Pour ses adversaires, RNS flotte et peine à trouver l’inspiration. Malgré l’obtention du vote de confiance auprès des députés de la 12è législature, il fuite ici et là que ce dernier, au lieu de se mettre en toute confiance à l’ouvrage, bouderait en catimini la toute puissance de certaines agences et certains ministres qui satellisent au tour du chef de d’Etat. Pour ses affidés, ces agences et ces ministres amoindrissent particulièrement sa marge de manœuvre.
Ses partisans chuchotent aussi, remontés, que Ndong Sima manque de maîtrise sur certains de ses ministres qualifiés de «piliers» de la politique de l’émergence.
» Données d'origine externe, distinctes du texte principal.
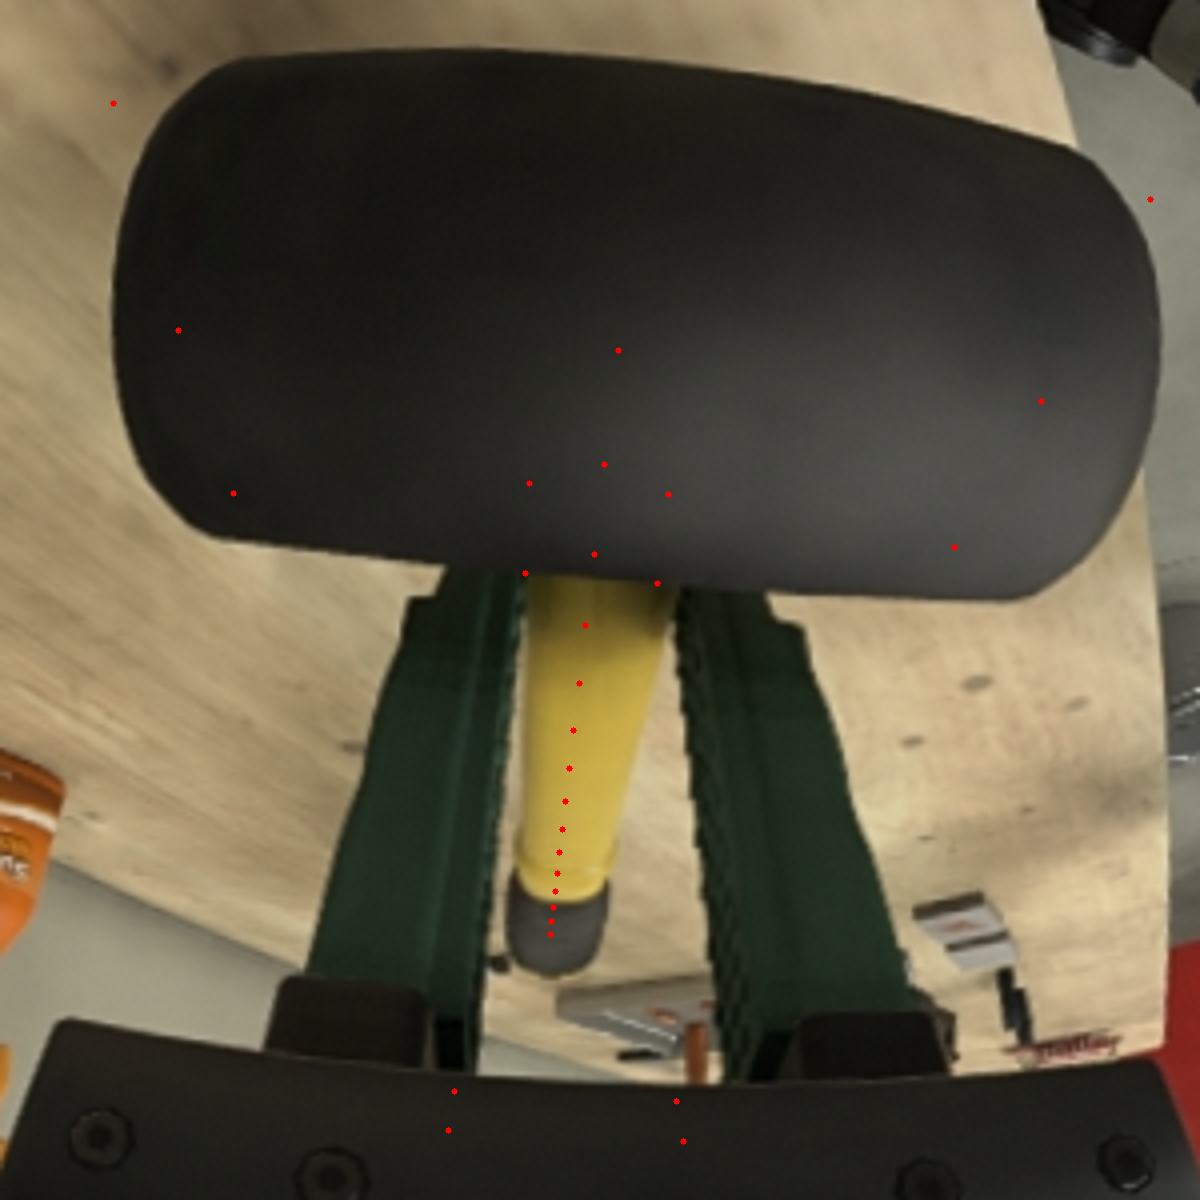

Ces derniers, au lieu de lui rendre compte, se tournent plutôt vers le Président de la République. Sont particulièrement indexés : Magloire Ngambia, Jean-François Ndoungou, Léon Nzouba, Julien Nkoghé Békalé, Ida Réteno Assonouet, Gabriel Ntchango et Blaise Louembé.
La meilleure ! L’un des cités ci-dessus, au cours d’une conversation sur un parking d’un supermarché avec un proche qui lui demandait comment ça allait avec son patron, répondit : «qui ? Simon ?». Son interlocuteur, outré de constater qu’un mois après sa nomination ou sa reconduction comme ministre, ce dernier ne connaissait toujours pas le prénom de son patron, rétorqua en lui disant «non ! Ce n’est pas Simon, mais Raymond Ndong Sima». Et, malgré cette remarque, le ministre s’exclama en disant «ça change quoi ? Ce n’est pas mon chef ! En plus c’est un incompétent, il a laissé des problèmes partout où il est passé avant. Je n’ai rien à cirer avec. Moi, je rends compte au Président de la République, chef de l’Etat » Belle ambiance en perspective pour la suite! Notre confrère le Scribouillard avait certainement raison lorsqu’il titrait sur sa «Une» : «Ndong Sima prépare t-il sa prochaine sortie ?».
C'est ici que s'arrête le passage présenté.